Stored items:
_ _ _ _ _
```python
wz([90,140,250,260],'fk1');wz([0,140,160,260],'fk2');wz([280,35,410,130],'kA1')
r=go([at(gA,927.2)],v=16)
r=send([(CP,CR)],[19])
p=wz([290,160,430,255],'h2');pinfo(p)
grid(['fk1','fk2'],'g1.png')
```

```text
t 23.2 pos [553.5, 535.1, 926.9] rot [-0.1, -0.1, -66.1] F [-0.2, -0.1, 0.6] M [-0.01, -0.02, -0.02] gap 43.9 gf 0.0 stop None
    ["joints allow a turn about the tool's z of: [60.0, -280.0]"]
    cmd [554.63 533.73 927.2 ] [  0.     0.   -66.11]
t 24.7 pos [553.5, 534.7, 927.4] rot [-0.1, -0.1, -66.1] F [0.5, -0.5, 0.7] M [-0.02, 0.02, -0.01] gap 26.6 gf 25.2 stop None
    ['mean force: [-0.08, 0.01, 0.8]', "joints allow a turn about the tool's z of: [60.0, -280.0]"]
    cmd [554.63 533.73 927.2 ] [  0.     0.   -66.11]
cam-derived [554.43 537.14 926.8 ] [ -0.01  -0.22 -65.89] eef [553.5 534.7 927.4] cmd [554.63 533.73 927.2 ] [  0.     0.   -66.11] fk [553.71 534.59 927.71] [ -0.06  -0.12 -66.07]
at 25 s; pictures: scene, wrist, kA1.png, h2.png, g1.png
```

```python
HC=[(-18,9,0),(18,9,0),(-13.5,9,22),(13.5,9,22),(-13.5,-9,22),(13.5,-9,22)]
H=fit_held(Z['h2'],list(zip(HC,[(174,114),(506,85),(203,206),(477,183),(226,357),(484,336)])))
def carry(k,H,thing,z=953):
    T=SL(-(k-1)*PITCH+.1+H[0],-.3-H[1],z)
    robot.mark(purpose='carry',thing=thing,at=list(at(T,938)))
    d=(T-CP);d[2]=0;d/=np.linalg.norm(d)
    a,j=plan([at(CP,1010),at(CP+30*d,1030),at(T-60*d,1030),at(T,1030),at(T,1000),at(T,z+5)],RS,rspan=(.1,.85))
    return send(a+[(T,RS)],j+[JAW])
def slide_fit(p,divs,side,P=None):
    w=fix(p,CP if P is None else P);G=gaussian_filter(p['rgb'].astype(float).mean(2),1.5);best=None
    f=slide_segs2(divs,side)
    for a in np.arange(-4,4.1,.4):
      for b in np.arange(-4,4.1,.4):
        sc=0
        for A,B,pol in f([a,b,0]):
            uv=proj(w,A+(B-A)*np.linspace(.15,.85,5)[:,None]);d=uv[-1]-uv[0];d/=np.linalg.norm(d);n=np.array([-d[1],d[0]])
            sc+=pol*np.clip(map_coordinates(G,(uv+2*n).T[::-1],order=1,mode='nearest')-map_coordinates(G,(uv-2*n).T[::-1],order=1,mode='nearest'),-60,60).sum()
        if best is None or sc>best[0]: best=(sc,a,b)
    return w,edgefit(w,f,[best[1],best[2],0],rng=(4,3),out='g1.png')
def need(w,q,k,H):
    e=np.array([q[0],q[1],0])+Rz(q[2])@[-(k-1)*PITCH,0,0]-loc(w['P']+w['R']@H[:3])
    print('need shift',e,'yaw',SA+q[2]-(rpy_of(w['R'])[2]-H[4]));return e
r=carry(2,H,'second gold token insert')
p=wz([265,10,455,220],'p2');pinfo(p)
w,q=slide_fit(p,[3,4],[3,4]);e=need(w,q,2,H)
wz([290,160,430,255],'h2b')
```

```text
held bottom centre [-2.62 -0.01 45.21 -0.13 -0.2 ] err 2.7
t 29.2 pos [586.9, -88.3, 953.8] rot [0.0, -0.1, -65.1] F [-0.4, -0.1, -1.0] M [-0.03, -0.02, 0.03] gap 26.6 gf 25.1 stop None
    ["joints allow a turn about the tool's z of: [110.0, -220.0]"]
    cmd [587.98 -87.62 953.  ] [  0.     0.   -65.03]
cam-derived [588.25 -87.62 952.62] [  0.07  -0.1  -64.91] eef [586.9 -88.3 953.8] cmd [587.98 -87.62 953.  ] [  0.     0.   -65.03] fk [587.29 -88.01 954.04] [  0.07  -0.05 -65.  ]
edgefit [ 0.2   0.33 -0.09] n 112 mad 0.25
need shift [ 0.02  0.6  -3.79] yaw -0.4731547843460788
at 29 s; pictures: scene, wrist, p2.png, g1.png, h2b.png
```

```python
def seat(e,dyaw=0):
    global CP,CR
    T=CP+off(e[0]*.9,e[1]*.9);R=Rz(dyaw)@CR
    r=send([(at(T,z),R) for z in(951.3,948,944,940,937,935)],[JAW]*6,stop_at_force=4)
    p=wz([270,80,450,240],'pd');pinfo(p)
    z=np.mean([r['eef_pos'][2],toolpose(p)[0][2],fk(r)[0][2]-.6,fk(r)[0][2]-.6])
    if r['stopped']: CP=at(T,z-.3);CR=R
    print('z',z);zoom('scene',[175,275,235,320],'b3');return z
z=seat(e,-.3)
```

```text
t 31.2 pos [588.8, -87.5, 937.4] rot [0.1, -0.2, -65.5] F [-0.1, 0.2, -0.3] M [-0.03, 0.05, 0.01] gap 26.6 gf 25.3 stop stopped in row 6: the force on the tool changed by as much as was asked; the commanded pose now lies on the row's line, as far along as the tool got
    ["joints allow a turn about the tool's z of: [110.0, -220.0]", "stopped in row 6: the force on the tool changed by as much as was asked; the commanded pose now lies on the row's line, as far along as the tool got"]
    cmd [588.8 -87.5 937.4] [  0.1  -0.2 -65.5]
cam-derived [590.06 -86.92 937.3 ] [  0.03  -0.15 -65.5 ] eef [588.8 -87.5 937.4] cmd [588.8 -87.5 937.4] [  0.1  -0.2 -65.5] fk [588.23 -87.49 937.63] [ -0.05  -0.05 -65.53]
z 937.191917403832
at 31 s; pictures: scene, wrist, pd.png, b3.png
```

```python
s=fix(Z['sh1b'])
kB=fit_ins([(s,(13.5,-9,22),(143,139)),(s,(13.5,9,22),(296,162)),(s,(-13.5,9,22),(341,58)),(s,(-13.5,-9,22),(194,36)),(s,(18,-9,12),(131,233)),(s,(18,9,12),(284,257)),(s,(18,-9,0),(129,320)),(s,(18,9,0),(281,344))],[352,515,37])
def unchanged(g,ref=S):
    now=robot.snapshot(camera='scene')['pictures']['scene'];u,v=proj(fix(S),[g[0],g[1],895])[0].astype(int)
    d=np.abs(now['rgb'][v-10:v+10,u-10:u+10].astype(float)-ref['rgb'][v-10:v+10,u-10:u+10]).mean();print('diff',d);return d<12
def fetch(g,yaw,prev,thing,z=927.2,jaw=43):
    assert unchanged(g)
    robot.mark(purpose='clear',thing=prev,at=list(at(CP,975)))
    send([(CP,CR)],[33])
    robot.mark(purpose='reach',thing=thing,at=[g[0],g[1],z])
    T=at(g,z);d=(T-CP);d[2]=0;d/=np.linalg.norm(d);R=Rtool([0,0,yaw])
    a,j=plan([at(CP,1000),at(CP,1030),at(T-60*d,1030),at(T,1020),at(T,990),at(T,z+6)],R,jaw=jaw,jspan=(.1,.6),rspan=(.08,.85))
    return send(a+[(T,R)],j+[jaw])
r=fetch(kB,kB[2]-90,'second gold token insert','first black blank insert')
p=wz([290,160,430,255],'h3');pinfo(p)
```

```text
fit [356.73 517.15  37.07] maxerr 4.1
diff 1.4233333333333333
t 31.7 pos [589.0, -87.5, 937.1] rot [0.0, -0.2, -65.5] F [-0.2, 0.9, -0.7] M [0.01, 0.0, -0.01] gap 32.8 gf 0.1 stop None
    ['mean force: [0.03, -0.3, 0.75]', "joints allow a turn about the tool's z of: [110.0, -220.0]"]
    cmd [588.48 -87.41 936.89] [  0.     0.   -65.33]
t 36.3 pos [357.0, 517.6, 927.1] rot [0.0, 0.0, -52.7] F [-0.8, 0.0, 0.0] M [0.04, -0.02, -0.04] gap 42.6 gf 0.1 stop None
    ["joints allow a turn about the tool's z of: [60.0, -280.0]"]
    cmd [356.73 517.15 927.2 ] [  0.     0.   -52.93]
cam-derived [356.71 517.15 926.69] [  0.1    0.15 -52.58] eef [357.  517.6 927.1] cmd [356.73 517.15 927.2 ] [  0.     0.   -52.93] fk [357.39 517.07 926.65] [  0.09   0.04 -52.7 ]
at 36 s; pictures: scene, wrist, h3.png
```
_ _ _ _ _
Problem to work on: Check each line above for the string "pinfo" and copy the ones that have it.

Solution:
p=wz([290,160,430,255],'h2');pinfo(p)
p=wz([265,10,455,220],'p2');pinfo(p)
    p=wz([270,80,450,240],'pd');pinfo(p)
p=wz([290,160,430,255],'h3');pinfo(p)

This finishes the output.